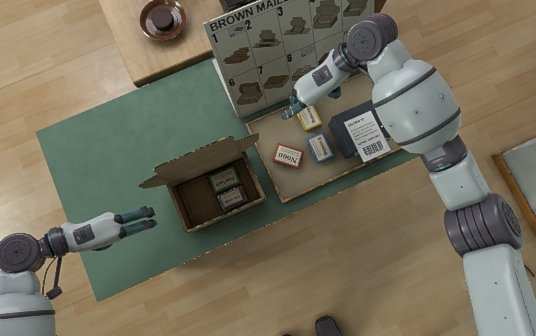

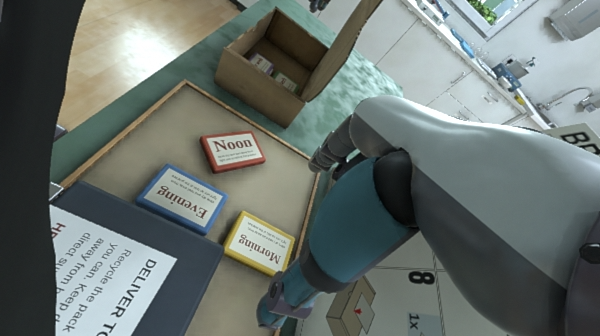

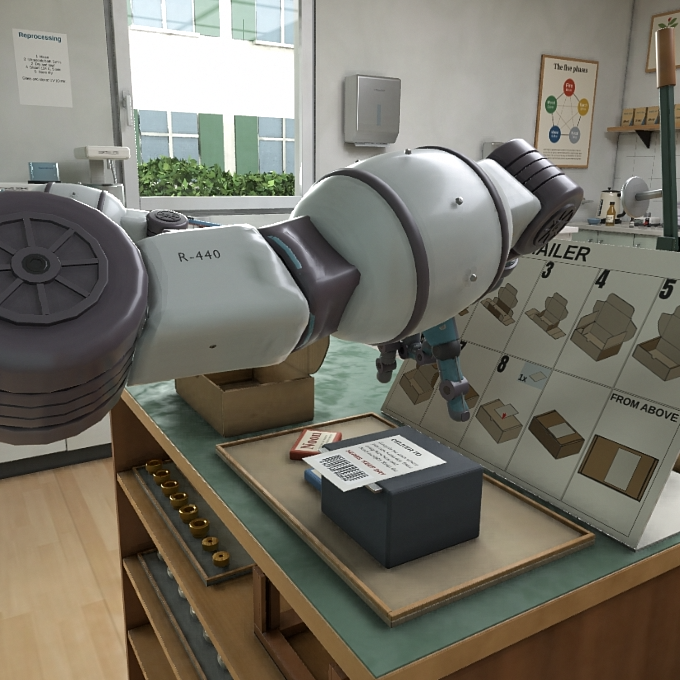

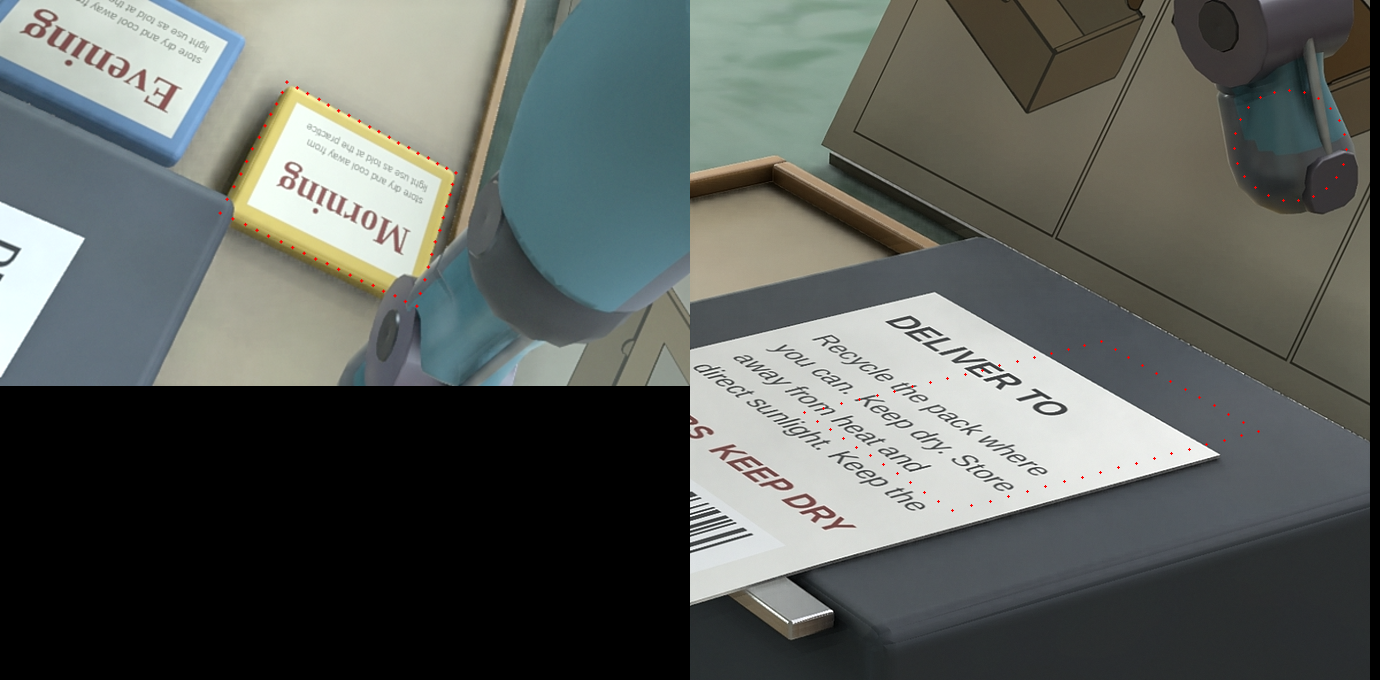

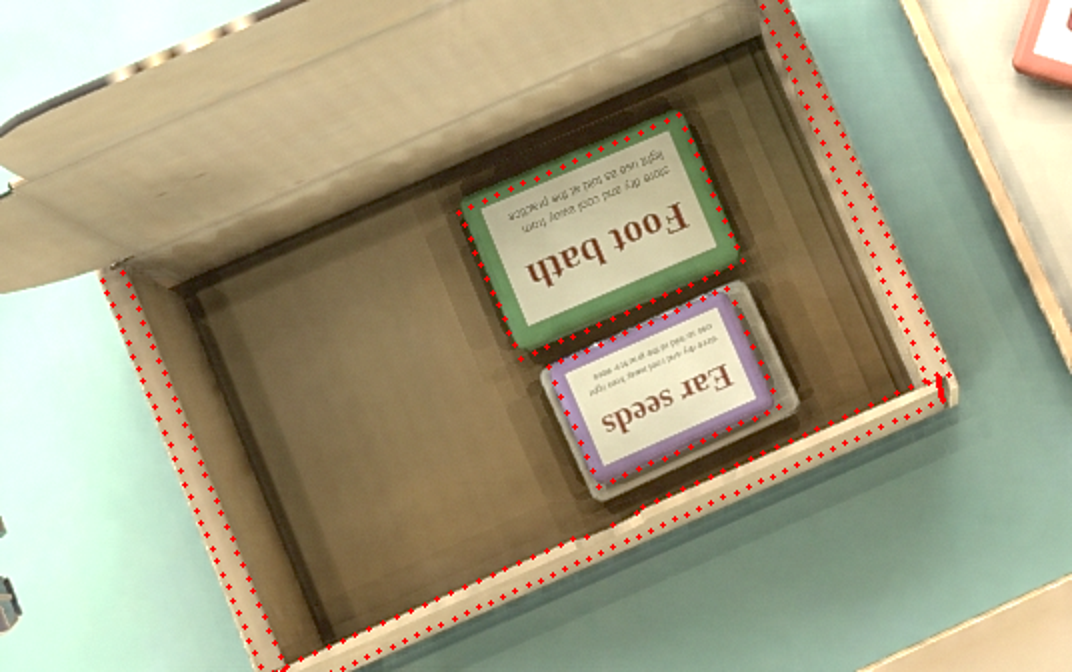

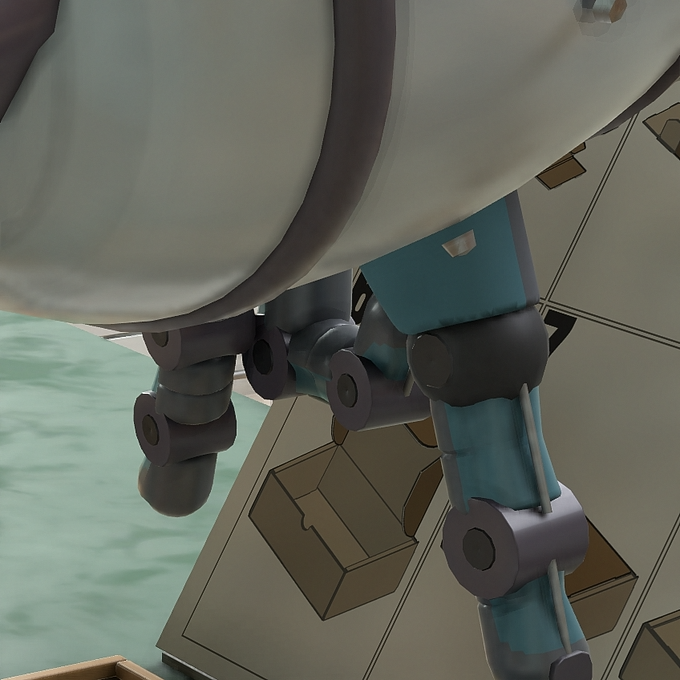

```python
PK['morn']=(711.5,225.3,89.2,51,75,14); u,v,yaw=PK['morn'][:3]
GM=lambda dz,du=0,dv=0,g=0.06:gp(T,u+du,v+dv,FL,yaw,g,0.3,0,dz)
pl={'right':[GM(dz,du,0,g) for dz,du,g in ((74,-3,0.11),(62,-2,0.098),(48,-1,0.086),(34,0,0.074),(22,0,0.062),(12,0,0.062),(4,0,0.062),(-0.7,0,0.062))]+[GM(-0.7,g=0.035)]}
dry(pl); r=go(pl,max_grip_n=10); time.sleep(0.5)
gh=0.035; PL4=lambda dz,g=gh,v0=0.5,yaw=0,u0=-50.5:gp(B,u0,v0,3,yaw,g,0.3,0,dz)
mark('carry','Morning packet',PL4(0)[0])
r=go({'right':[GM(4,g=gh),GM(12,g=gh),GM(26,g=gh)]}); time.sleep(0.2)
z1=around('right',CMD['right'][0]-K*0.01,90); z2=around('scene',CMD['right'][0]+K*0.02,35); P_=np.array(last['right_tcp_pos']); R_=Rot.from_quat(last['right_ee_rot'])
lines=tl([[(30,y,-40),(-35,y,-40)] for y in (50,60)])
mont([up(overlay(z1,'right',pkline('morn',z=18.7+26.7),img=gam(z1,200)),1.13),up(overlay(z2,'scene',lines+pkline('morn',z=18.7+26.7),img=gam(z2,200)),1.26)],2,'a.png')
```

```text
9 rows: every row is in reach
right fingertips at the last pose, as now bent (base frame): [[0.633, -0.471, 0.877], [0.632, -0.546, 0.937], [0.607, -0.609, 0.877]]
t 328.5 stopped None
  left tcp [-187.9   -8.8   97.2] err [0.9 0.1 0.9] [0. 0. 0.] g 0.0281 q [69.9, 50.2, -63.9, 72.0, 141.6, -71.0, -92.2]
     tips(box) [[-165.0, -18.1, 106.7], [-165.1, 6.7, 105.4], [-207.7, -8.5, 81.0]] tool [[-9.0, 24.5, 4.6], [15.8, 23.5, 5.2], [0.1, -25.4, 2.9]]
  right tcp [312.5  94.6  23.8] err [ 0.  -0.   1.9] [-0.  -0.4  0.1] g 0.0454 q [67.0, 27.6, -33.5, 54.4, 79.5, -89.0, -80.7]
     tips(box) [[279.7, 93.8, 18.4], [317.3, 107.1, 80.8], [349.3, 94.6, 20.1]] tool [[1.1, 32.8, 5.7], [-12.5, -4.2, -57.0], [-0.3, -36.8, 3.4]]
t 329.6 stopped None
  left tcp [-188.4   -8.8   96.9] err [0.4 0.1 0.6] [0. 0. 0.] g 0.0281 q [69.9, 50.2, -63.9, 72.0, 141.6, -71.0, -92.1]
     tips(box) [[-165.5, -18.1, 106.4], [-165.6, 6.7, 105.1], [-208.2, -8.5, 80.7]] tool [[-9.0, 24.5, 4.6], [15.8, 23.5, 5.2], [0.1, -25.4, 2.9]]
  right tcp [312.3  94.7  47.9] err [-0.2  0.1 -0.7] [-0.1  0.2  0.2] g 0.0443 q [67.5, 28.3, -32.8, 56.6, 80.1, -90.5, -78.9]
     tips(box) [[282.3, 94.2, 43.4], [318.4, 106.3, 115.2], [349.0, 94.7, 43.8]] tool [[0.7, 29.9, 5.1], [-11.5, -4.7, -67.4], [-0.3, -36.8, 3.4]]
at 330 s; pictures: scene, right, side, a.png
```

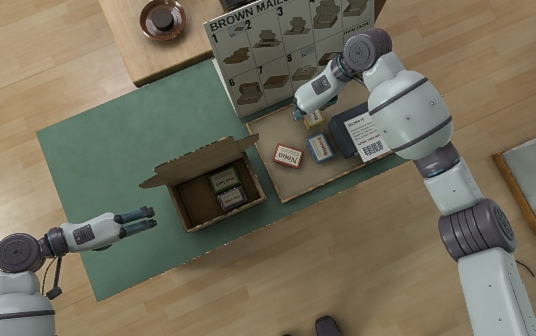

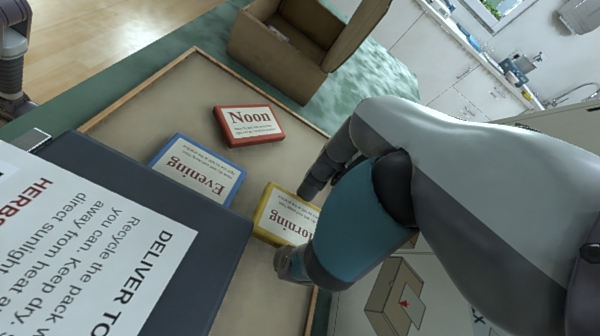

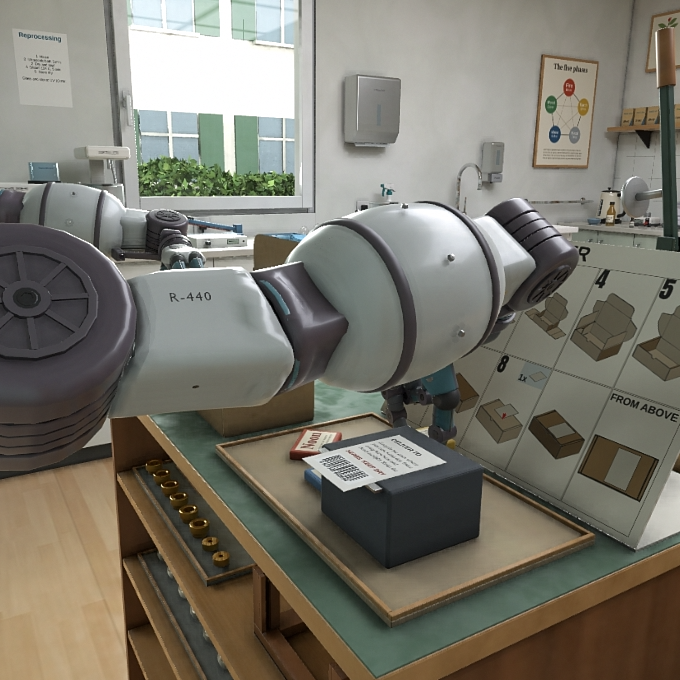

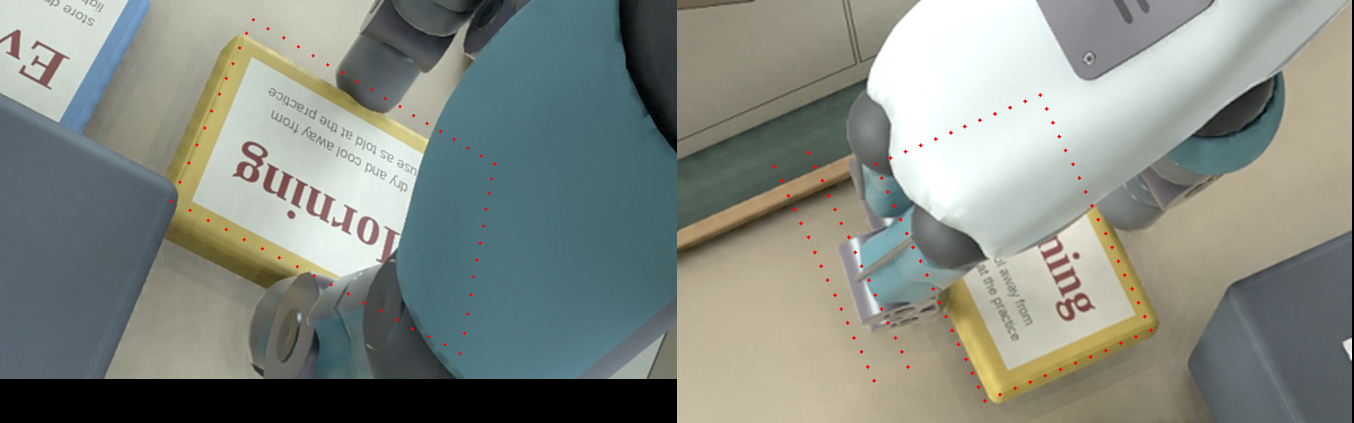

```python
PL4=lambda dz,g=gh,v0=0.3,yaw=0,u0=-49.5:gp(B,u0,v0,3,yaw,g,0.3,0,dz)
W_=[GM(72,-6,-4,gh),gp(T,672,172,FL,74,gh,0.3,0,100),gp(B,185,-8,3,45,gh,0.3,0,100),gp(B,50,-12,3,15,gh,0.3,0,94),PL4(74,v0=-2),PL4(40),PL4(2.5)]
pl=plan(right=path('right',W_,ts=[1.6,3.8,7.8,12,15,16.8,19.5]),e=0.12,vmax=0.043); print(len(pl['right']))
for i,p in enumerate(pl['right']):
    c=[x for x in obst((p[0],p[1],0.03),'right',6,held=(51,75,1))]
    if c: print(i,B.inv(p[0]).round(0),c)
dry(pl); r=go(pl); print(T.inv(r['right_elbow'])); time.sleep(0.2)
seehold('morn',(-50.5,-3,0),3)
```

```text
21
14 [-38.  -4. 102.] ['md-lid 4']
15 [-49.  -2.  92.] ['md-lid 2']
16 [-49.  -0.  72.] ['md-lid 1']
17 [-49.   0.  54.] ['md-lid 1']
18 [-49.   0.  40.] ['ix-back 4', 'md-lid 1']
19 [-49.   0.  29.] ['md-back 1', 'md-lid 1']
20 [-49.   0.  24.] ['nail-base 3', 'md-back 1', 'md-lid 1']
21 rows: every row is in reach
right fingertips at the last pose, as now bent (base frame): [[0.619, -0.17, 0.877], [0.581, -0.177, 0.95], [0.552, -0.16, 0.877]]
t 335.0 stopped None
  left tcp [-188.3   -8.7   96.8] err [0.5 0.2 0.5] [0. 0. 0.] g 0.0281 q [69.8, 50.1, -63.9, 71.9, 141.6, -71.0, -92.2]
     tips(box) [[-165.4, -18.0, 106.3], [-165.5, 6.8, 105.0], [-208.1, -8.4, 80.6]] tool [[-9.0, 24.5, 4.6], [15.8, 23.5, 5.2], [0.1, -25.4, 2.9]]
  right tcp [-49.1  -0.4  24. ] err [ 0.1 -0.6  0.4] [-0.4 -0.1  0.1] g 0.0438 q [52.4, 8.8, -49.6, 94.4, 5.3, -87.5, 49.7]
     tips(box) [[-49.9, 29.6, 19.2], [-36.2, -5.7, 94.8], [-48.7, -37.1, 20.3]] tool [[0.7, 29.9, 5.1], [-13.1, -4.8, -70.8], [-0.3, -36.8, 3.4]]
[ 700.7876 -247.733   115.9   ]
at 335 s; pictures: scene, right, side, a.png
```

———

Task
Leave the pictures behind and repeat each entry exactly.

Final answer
```python
PK['morn']=(711.5,225.3,89.2,51,75,14); u,v,yaw=PK['morn'][:3]
GM=lambda dz,du=0,dv=0,g=0.06:gp(T,u+du,v+dv,FL,yaw,g,0.3,0,dz)
pl={'right':[GM(dz,du,0,g) for dz,du,g in ((74,-3,0.11),(62,-2,0.098),(48,-1,0.086),(34,0,0.074),(22,0,0.062),(12,0,0.062),(4,0,0.062),(-0.7,0,0.062))]+[GM(-0.7,g=0.035)]}
dry(pl); r=go(pl,max_grip_n=10); time.sleep(0.5)
gh=0.035; PL4=lambda dz,g=gh,v0=0.5,yaw=0,u0=-50.5:gp(B,u0,v0,3,yaw,g,0.3,0,dz)
mark('carry','Morning packet',PL4(0)[0])
r=go({'right':[GM(4,g=gh),GM(12,g=gh),GM(26,g=gh)]}); time.sleep(0.2)
z1=around('right',CMD['right'][0]-K*0.01,90); z2=around('scene',CMD['right'][0]+K*0.02,35); P_=np.array(last['right_tcp_pos']); R_=Rot.from_quat(last['right_ee_rot'])
lines=tl([[(30,y,-40),(-35,y,-40)] for y in (50,60)])
mont([up(overlay(z1,'right',pkline('morn',z=18.7+26.7),img=gam(z1,200)),1.13),up(overlay(z2,'scene',lines+pkline('morn',z=18.7+26.7),img=gam(z2,200)),1.26)],2,'a.png')
```

```text
9 rows: every row is in reach
right fingertips at the last pose, as now bent (base frame): [[0.633, -0.471, 0.877], [0.632, -0.546, 0.937], [0.607, -0.609, 0.877]]
t 328.5 stopped None
  left tcp [-187.9   -8.8   97.2] err [0.9 0.1 0.9] [0. 0. 0.] g 0.0281 q [69.9, 50.2, -63.9, 72.0, 141.6, -71.0, -92.2]
     tips(box) [[-165.0, -18.1, 106.7], [-165.1, 6.7, 105.4], [-207.7, -8.5, 81.0]] tool [[-9.0, 24.5, 4.6], [15.8, 23.5, 5.2], [0.1, -25.4, 2.9]]
  right tcp [312.5  94.6  23.8] err [ 0.  -0.   1.9] [-0.  -0.4  0.1] g 0.0454 q [67.0, 27.6, -33.5, 54.4, 79.5, -89.0, -80.7]
     tips(box) [[279.7, 93.8, 18.4], [317.3, 107.1, 80.8], [349.3, 94.6, 20.1]] tool [[1.1, 32.8, 5.7], [-12.5, -4.2, -57.0], [-0.3, -36.8, 3.4]]
t 329.6 stopped None
  left tcp [-188.4   -8.8   96.9] err [0.4 0.1 0.6] [0. 0. 0.] g 0.0281 q [69.9, 50.2, -63.9, 72.0, 141.6, -71.0, -92.1]
     tips(box) [[-165.5, -18.1, 106.4], [-165.6, 6.7, 105.1], [-208.2, -8.5, 80.7]] tool [[-9.0, 24.5, 4.6], [15.8, 23.5, 5.2], [0.1, -25.4, 2.9]]
  right tcp [312.3  94.7  47.9] err [-0.2  0.1 -0.7] [-0.1  0.2  0.2] g 0.0443 q [67.5, 28.3, -32.8, 56.6, 80.1, -90.5, -78.9]
     tips(box) [[282.3, 94.2, 43.4], [318.4, 106.3, 115.2], [349.0, 94.7, 43.8]] tool [[0.7, 29.9, 5.1], [-11.5, -4.7, -67.4], [-0.3, -36.8, 3.4]]
at 330 s; pictures: scene, right, side, a.png
```





```python
PL4=lambda dz,g=gh,v0=0.3,yaw=0,u0=-49.5:gp(B,u0,v0,3,yaw,g,0.3,0,dz)
W_=[GM(72,-6,-4,gh),gp(T,672,172,FL,74,gh,0.3,0,100),gp(B,185,-8,3,45,gh,0.3,0,100),gp(B,50,-12,3,15,gh,0.3,0,94),PL4(74,v0=-2),PL4(40),PL4(2.5)]
pl=plan(right=path('right',W_,ts=[1.6,3.8,7.8,12,15,16.8,19.5]),e=0.12,vmax=0.043); print(len(pl['right']))
for i,p in enumerate(pl['right']):
    c=[x for x in obst((p[0],p[1],0.03),'right',6,held=(51,75,1))]
    if c: print(i,B.inv(p[0]).round(0),c)
dry(pl); r=go(pl); print(T.inv(r['right_elbow'])); time.sleep(0.2)
seehold('morn',(-50.5,-3,0),3)
```

```text
21
14 [-38.  -4. 102.] ['md-lid 4']
15 [-49.  -2.  92.] ['md-lid 2']
16 [-49.  -0.  72.] ['md-lid 1']
17 [-49.   0.  54.] ['md-lid 1']
18 [-49.   0.  40.] ['ix-back 4', 'md-lid 1']
19 [-49.   0.  29.] ['md-back 1', 'md-lid 1']
20 [-49.   0.  24.] ['nail-base 3', 'md-back 1', 'md-lid 1']
21 rows: every row is in reach
right fingertips at the last pose, as now bent (base frame): [[0.619, -0.17, 0.877], [0.581, -0.177, 0.95], [0.552, -0.16, 0.877]]
t 335.0 stopped None
  left tcp [-188.3   -8.7   96.8] err [0.5 0.2 0.5] [0. 0. 0.] g 0.0281 q [69.8, 50.1, -63.9, 71.9, 141.6, -71.0, -92.2]
     tips(box) [[-165.4, -18.0, 106.3], [-165.5, 6.8, 105.0], [-208.1, -8.4, 80.6]] tool [[-9.0, 24.5, 4.6], [15.8, 23.5, 5.2], [0.1, -25.4, 2.9]]
  right tcp [-49.1  -0.4  24. ] err [ 0.1 -0.6  0.4] [-0.4 -0.1  0.1] g 0.0438 q [52.4, 8.8, -49.6, 94.4, 5.3, -87.5, 49.7]
     tips(box) [[-49.9, 29.6, 19.2], [-36.2, -5.7, 94.8], [-48.7, -37.1, 20.3]] tool [[0.7, 29.9, 5.1], [-13.1, -4.8, -70.8], [-0.3, -36.8, 3.4]]
[ 700.7876 -247.733   115.9   ]
at 335 s; pictures: scene, right, side, a.png
```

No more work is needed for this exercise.